Writing an academic essay is a complex skill that requires practice, not just in writing complete essays, but in developing the component skills that are parts of the larger skill of writing an essay. Ambrose et al. (2010) explain that to achieve mastery of complex skills, “students must acquire component skills, practice integrating them, and know when to apply what they have learned” (p. 95). One way to help students along the path towards mastery is to “allow students to focus on one skill at a time, thus … giving them the opportunity to develop fluency before they are required to integrate multiple skills” (p. 105). Scaffolded instruction in writing is one method of doing so: students are asked to build up, through sequential steps, towards being able to integrate various skills into writing a complete essay. Leong (1998) explains that “scaffolding” refers to a process whereby “an expert can facilitate the learner’s transition from assisted to independent performance” (p. 4). The idea is to provide just enough guidance and support, while also helping learners to progressively move from being novices towards mastery.

Coe (2011) describes scaffolded writing in Philosophy in a way that is very similar to what I myself am doing in my Philosophy courses. She provides a series of writing assignments: (1) explain the main argument in a short passage of text, (2) do the same for a longer passage, (3) compare two philosophers’ positions, and (4) write an argumentative essay that includes one’s own views and justification for them.

I have done similar series of written assignments in In PHIL 102 (Introduction to Philosophy). I ask students to build up an essay over successive stages, such that they write one part, get feedback, revise it and add something else to it, and do the same thing again one or two more times. In Summer 2015 I first asked students to do an “argument outline” of a passage from one of the assigned texts. This just means putting the argument into standard form, with numbered premises. We practiced this in class before they had to do one on their own. The idea with this assignment was to get them thinking about the structure of an argumentative essay, that their thesis statement should be like a conclusion of an argument, and the body paragraphs should be like premises. They should be able to outline their essay as they outline an argument. For their first essay I asked them to summarize one philosopher’s views on a particular topic. Then their next (and final) essay compared two philosophers’ views on that topic and also gave the students’ own views on one or more of the philosophers’ arguments. When I taught this course during a regular term (rather than a summer term with a compressed time frame), I added in another step: for the second essay they could either: (a) compare/contrast two philosophers’ views on the same topic as the first essay, or (b) give and support their view of one of the philosophers’ arguments from the first essay. Then for the third essay they had to do both of these things.

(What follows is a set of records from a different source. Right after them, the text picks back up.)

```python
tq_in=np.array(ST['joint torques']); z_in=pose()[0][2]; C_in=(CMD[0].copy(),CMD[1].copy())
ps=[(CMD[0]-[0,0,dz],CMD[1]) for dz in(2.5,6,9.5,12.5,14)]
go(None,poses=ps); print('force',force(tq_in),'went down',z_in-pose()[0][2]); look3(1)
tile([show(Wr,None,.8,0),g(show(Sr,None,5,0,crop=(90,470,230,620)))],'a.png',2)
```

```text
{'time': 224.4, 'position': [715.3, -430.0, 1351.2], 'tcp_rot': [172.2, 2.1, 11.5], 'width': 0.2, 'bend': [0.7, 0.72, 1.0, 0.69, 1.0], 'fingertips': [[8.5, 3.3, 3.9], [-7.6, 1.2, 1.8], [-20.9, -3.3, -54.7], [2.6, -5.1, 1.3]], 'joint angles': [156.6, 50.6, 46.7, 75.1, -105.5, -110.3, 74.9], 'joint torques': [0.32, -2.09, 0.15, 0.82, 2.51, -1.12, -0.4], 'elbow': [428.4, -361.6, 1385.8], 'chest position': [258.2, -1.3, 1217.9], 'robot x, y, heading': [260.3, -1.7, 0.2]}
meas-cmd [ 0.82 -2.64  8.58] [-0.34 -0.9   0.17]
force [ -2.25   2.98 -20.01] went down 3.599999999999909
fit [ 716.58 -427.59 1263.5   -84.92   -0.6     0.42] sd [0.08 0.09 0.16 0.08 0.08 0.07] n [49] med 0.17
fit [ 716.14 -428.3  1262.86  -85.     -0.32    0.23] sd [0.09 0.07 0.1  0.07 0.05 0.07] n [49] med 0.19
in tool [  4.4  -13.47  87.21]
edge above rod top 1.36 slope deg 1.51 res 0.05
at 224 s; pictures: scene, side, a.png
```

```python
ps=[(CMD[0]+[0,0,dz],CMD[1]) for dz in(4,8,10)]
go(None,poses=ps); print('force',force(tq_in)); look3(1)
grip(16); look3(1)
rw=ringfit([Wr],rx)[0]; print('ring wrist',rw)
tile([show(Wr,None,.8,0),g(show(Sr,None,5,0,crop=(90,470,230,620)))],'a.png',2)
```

In each successive essay they were revising the one before and adding to it.

 Authentic audiences and the “student as producer” model

The “student as producer” pedagogical model is one in which students are asked to do assignments that generate knowledge for each other and for an authentic audience—they become producers, rather than just consumers, of knowledge (Neary and Winn, 2009). Contrasting with the idea of the student as a “consumer” of knowledge transmitted by an expert, the student as producer model can be defined briefly as: “undergraduate students working collaboratively with academics to create work of social importance that is full of academic content and value” (Neary and Winn, 2009, p. 193). Bruff (2013), citing Bass & Elmendorf (n.d.), emphasizes the importance of students sharing their work with “authentic audiences,” people beyond just the instructor who can benefit from what they are producing. In addition, Bruff (2013) lists two other elements of his view of the student as producer model: students work on open-ended questions or problems, ones that don’t yet have a solution (rather than only working to get the “right” solution to a problem), and students have some autonomy in choosing and carrying out projects.

My course websites are all public, with just some of the course content behind password-protected walls or in a Learning Management System (things that should remain private, such as marks, are on the LMS). In my courses I have, over the last several years, asked students to post their work publicly as part of the assignments for the course (though they could choose to do so with a pseudonym, or to make their posts private only to the instructor and TA). This not only allows students to see their peers’ work, as well as their questions and concerns about the course material, but also can serve as a resource for anyone else who is interested and finds the course websites. As noted above, I also ask them to post their presentations to the course website, and this means they are available to the public (unless the students choose to make them private).

In the “philosophy in the world” assignment for PHIL 102 (Introduction to Philosophy) discussed above, I specifically wanted student posts to be public so that there would be a repository for anyone who is interested to see that philosophical activity happens in many areas of life. Similarly, for PHIL 449 (Continental Philosophy), the non-traditional artifacts students could choose to create instead of one of the essays are posted on the course website (click “non-traditional artifacts”), to again show anyone who is interested that philosophical activity can happen in artifacts beyond writing essays.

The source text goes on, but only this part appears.